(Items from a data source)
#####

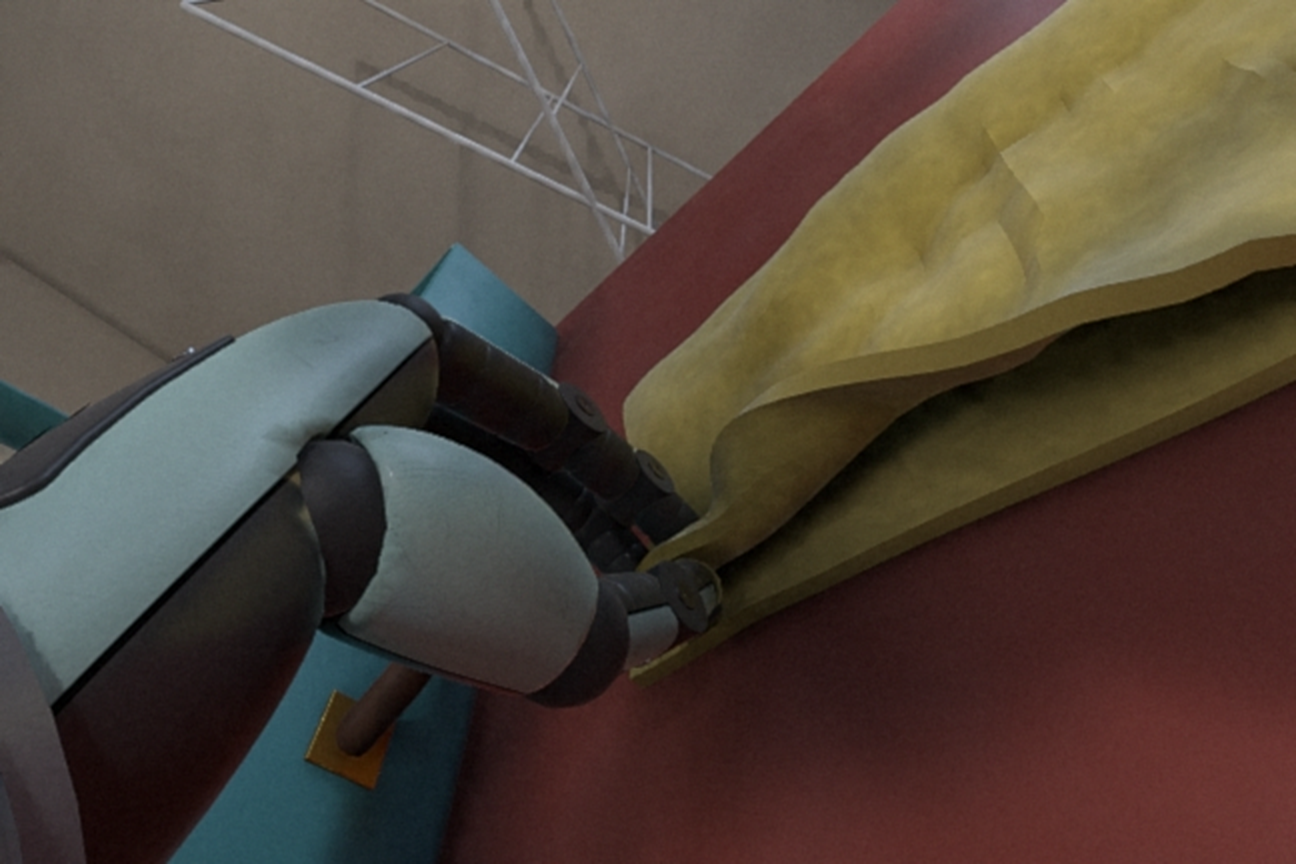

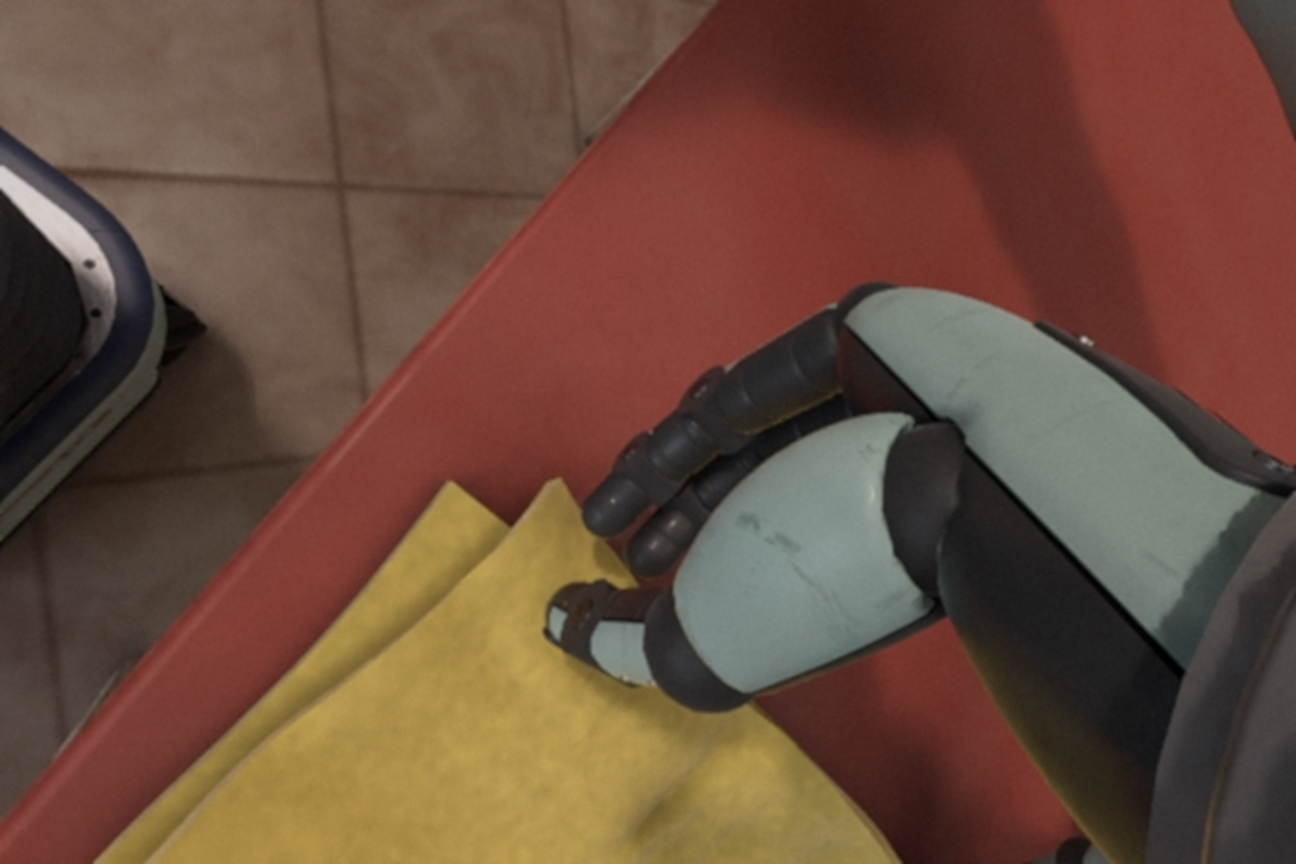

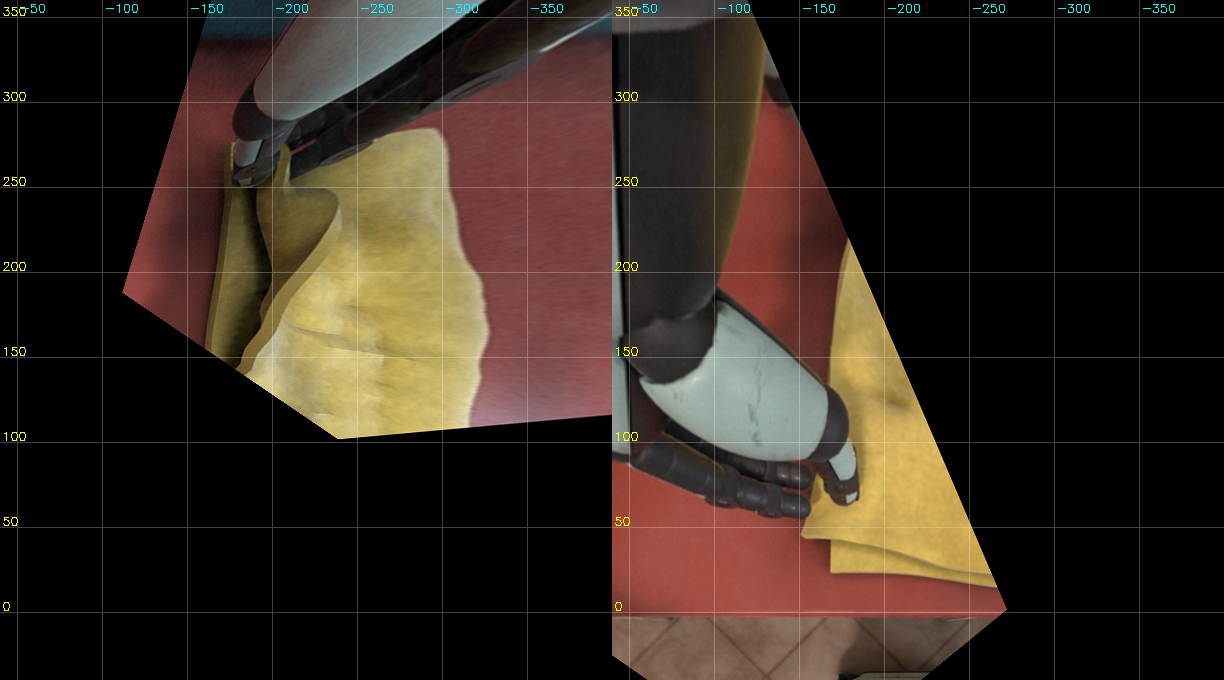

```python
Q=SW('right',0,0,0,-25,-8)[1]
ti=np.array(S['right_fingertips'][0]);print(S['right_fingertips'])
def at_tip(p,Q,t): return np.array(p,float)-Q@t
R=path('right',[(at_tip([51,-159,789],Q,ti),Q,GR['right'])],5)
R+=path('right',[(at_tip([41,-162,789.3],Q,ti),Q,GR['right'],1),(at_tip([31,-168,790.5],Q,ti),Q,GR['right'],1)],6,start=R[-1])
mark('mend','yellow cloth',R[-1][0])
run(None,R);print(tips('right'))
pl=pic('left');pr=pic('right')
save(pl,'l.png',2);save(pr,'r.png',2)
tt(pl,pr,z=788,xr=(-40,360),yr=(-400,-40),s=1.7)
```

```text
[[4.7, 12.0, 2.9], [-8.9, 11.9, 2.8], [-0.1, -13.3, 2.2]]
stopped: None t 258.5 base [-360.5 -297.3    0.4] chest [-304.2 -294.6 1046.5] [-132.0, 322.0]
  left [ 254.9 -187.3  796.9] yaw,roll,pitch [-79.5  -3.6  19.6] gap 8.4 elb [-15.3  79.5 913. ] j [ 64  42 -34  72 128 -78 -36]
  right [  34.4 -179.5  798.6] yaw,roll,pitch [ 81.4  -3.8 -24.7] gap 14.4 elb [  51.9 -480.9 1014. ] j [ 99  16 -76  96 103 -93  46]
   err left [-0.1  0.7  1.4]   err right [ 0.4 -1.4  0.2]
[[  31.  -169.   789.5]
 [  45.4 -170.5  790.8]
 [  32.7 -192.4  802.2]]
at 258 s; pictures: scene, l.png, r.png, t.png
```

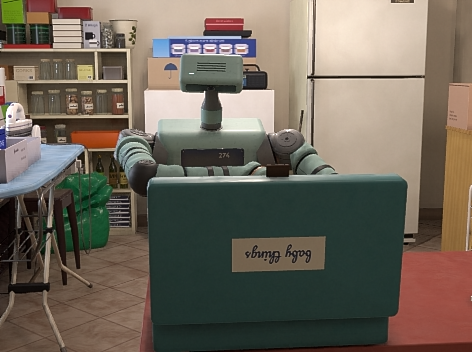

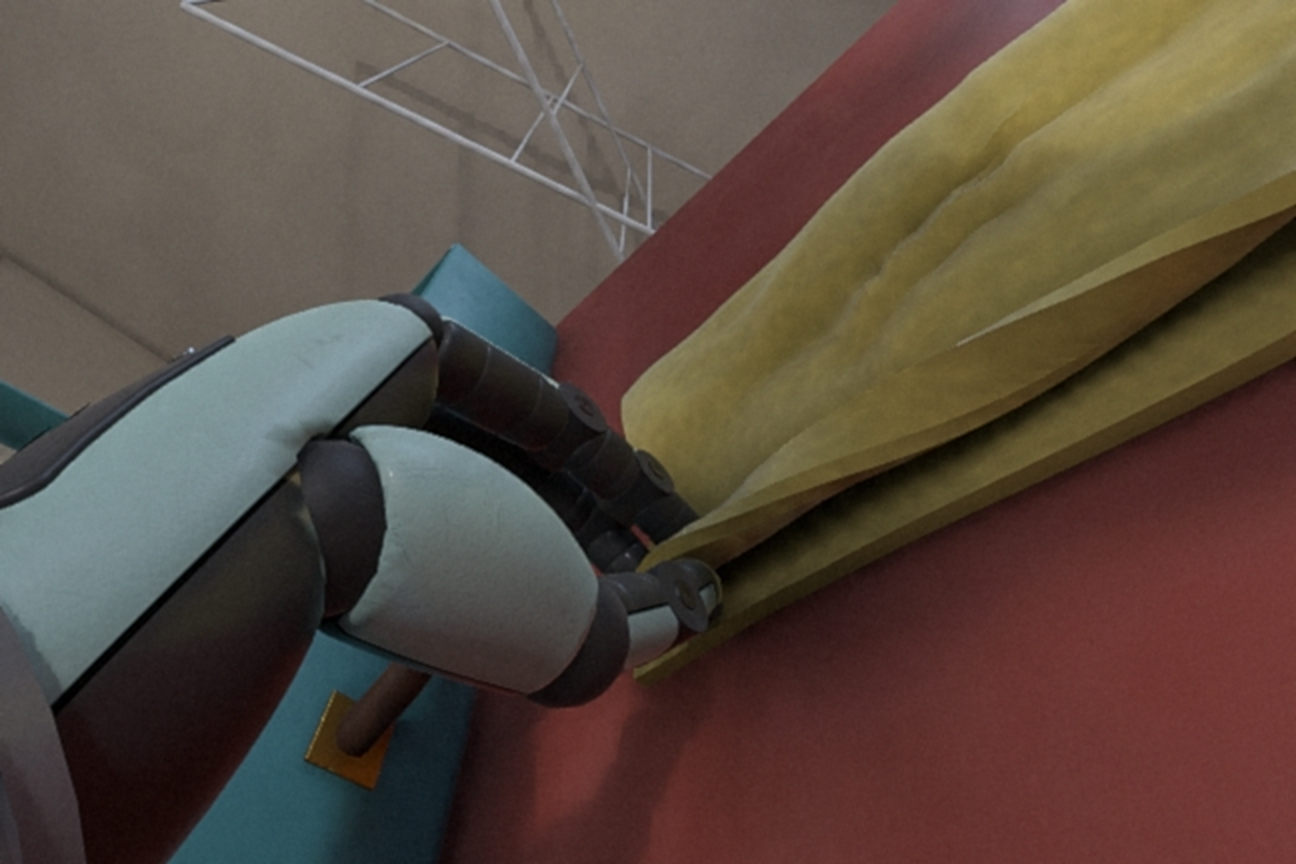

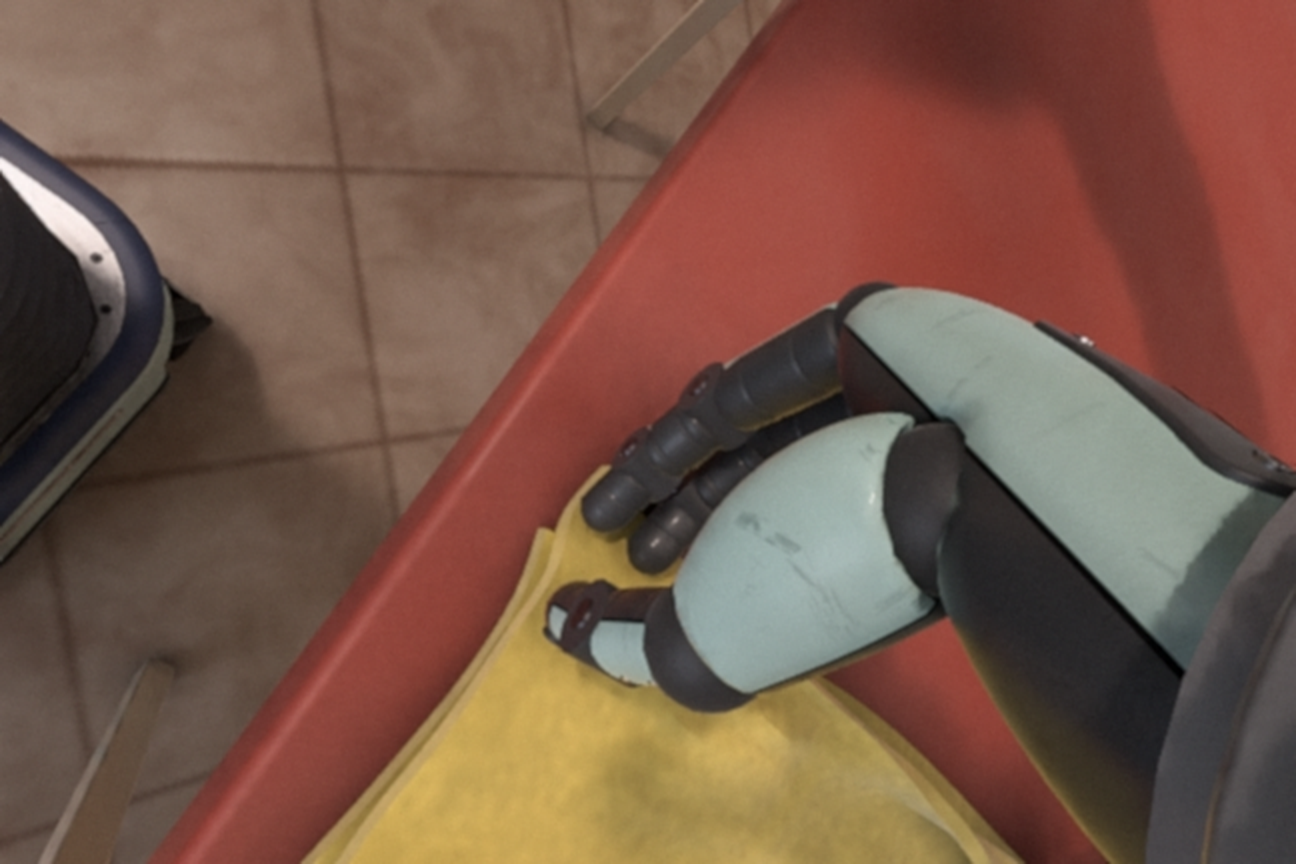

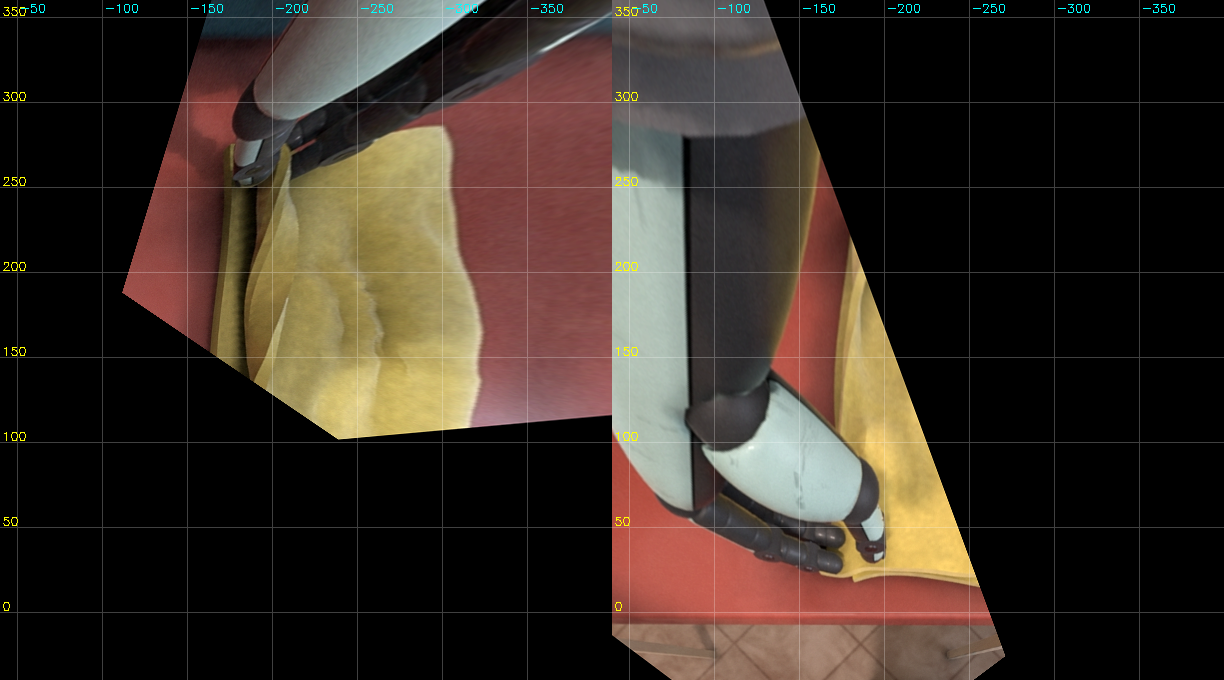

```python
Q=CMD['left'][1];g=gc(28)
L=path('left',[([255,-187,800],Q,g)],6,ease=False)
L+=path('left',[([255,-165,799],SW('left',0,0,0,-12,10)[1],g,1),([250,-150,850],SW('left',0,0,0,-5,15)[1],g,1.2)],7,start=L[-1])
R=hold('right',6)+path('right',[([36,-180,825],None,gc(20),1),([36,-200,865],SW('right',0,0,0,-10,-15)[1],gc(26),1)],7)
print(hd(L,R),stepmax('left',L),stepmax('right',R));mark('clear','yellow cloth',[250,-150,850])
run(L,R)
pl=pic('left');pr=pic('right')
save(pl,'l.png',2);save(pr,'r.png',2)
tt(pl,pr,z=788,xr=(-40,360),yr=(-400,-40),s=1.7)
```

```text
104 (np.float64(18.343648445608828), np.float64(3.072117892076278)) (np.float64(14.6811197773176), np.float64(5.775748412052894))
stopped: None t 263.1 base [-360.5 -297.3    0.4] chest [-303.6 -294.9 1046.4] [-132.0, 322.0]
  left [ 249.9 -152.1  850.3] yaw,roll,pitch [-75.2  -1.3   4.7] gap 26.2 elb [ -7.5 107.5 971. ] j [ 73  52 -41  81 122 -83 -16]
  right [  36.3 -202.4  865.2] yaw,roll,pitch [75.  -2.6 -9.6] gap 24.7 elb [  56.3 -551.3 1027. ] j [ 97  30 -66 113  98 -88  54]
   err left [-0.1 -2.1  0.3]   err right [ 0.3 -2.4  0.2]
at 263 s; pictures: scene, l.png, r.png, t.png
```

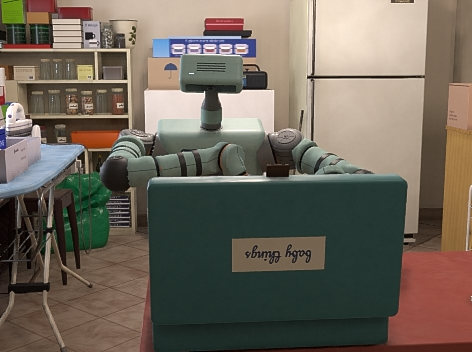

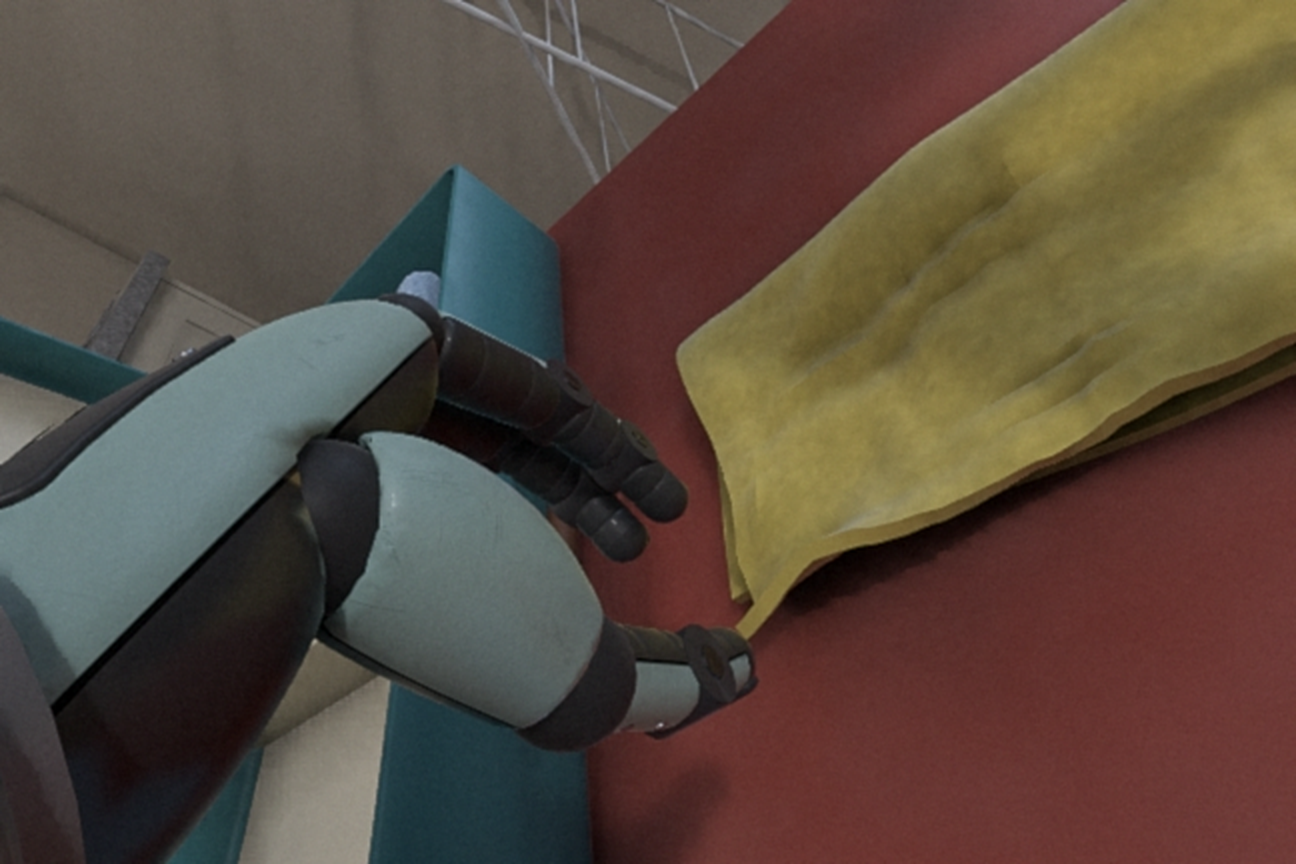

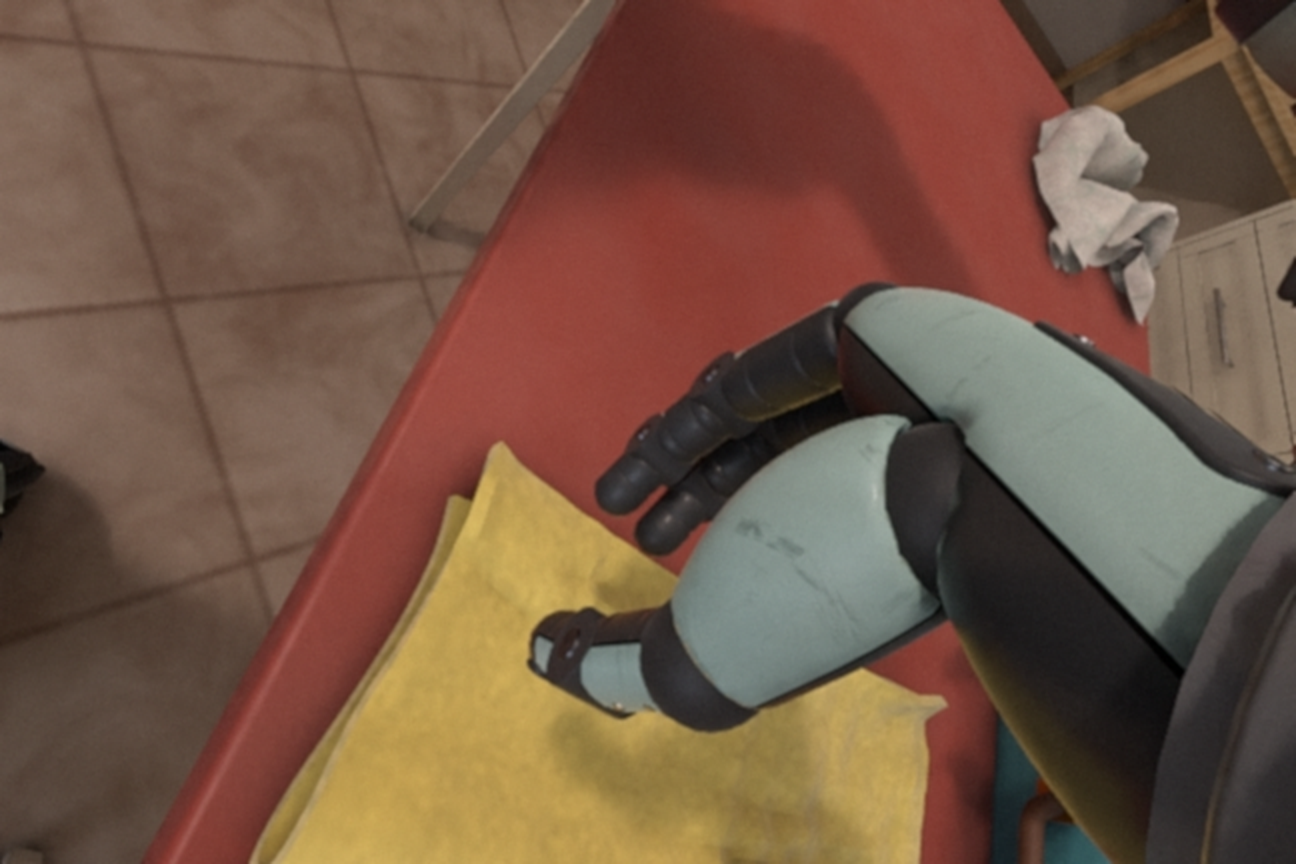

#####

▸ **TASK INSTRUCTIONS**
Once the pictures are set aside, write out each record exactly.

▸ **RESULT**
```python
Q=SW('right',0,0,0,-25,-8)[1]
ti=np.array(S['right_fingertips'][0]);print(S['right_fingertips'])
def at_tip(p,Q,t): return np.array(p,float)-Q@t
R=path('right',[(at_tip([51,-159,789],Q,ti),Q,GR['right'])],5)
R+=path('right',[(at_tip([41,-162,789.3],Q,ti),Q,GR['right'],1),(at_tip([31,-168,790.5],Q,ti),Q,GR['right'],1)],6,start=R[-1])
mark('mend','yellow cloth',R[-1][0])
run(None,R);print(tips('right'))
pl=pic('left');pr=pic('right')
save(pl,'l.png',2);save(pr,'r.png',2)
tt(pl,pr,z=788,xr=(-40,360),yr=(-400,-40),s=1.7)
```

```text
[[4.7, 12.0, 2.9], [-8.9, 11.9, 2.8], [-0.1, -13.3, 2.2]]
stopped: None t 258.5 base [-360.5 -297.3    0.4] chest [-304.2 -294.6 1046.5] [-132.0, 322.0]
  left [ 254.9 -187.3  796.9] yaw,roll,pitch [-79.5  -3.6  19.6] gap 8.4 elb [-15.3  79.5 913. ] j [ 64  42 -34  72 128 -78 -36]
  right [  34.4 -179.5  798.6] yaw,roll,pitch [ 81.4  -3.8 -24.7] gap 14.4 elb [  51.9 -480.9 1014. ] j [ 99  16 -76  96 103 -93  46]
   err left [-0.1  0.7  1.4]   err right [ 0.4 -1.4  0.2]
[[  31.  -169.   789.5]
 [  45.4 -170.5  790.8]
 [  32.7 -192.4  802.2]]
at 258 s; pictures: scene, l.png, r.png, t.png
```





```python
Q=CMD['left'][1];g=gc(28)
L=path('left',[([255,-187,800],Q,g)],6,ease=False)
L+=path('left',[([255,-165,799],SW('left',0,0,0,-12,10)[1],g,1),([250,-150,850],SW('left',0,0,0,-5,15)[1],g,1.2)],7,start=L[-1])
R=hold('right',6)+path('right',[([36,-180,825],None,gc(20),1),([36,-200,865],SW('right',0,0,0,-10,-15)[1],gc(26),1)],7)
print(hd(L,R),stepmax('left',L),stepmax('right',R));mark('clear','yellow cloth',[250,-150,850])
run(L,R)
pl=pic('left');pr=pic('right')
save(pl,'l.png',2);save(pr,'r.png',2)
tt(pl,pr,z=788,xr=(-40,360),yr=(-400,-40),s=1.7)
```

```text
104 (np.float64(18.343648445608828), np.float64(3.072117892076278)) (np.float64(14.6811197773176), np.float64(5.775748412052894))
stopped: None t 263.1 base [-360.5 -297.3    0.4] chest [-303.6 -294.9 1046.4] [-132.0, 322.0]
  left [ 249.9 -152.1  850.3] yaw,roll,pitch [-75.2  -1.3   4.7] gap 26.2 elb [ -7.5 107.5 971. ] j [ 73  52 -41  81 122 -83 -16]
  right [  36.3 -202.4  865.2] yaw,roll,pitch [75.  -2.6 -9.6] gap 24.7 elb [  56.3 -551.3 1027. ] j [ 97  30 -66 113  98 -88  54]
   err left [-0.1 -2.1  0.3]   err right [ 0.3 -2.4  0.2]
at 263 s; pictures: scene, l.png, r.png, t.png
```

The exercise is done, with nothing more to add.